Probiotics/Medicinal Benefit

As mentioned earlier, some LABs and molds have the ability to produce antibiotics and bacteriocins. Fermenting prevents food spoilage, and therefore infection by harmful pathogens. Its byproducts also have a cancer preventative attribute, as well as a positive impact on the gut microbial flora. In addition, some studies have shown medicinal benefits of fermentation including:
Anti–
- oxidant
- microbial
- fungal
- inflammatory
- diabetic
- atherosclerotic
Fermenting Science, Benefit and the Future
I feel like all aspects regarding the science of fermentation and its benefits have been covered! However, every topic I briefly touched on has a thousand other avenues to explore. The world of fermentation science is abounding and fascinating, and also sorely under researched. Even so, that seems to be on the uprise due to the demand for healthier foods.

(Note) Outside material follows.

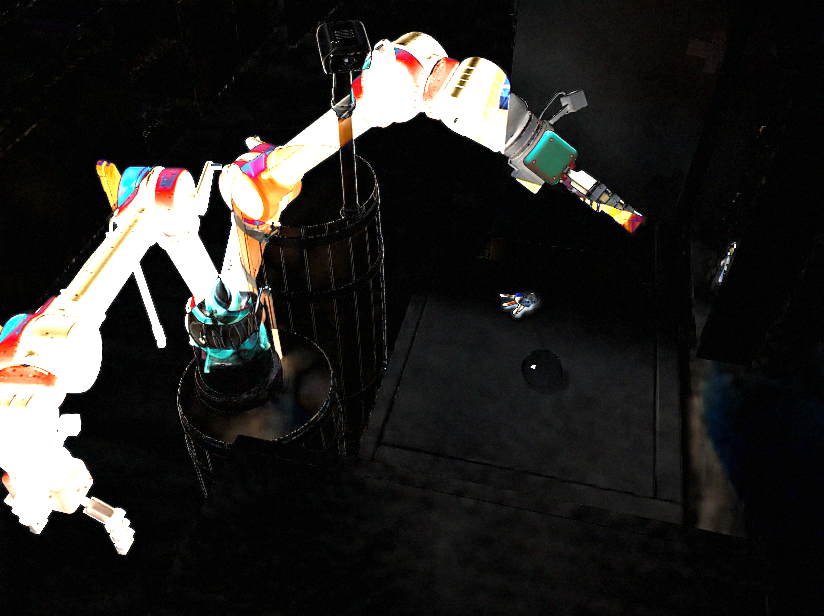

The benefit, then, of making your own fermented foods is that it will be much cheaper than any convenience health food that is commercially produced and sold at stores or shops. What’s more, the commercially produced health foods have to maintain a consistent standard, and that usually involves some type of pasteurization. This is not what we want when talking about fermenting, because it will essentially kill all of your beneficial bacteria/probiotics you worked so hard to create. So do your body and your checkbook a favor and have fun in the kitchen making your own fermented foods!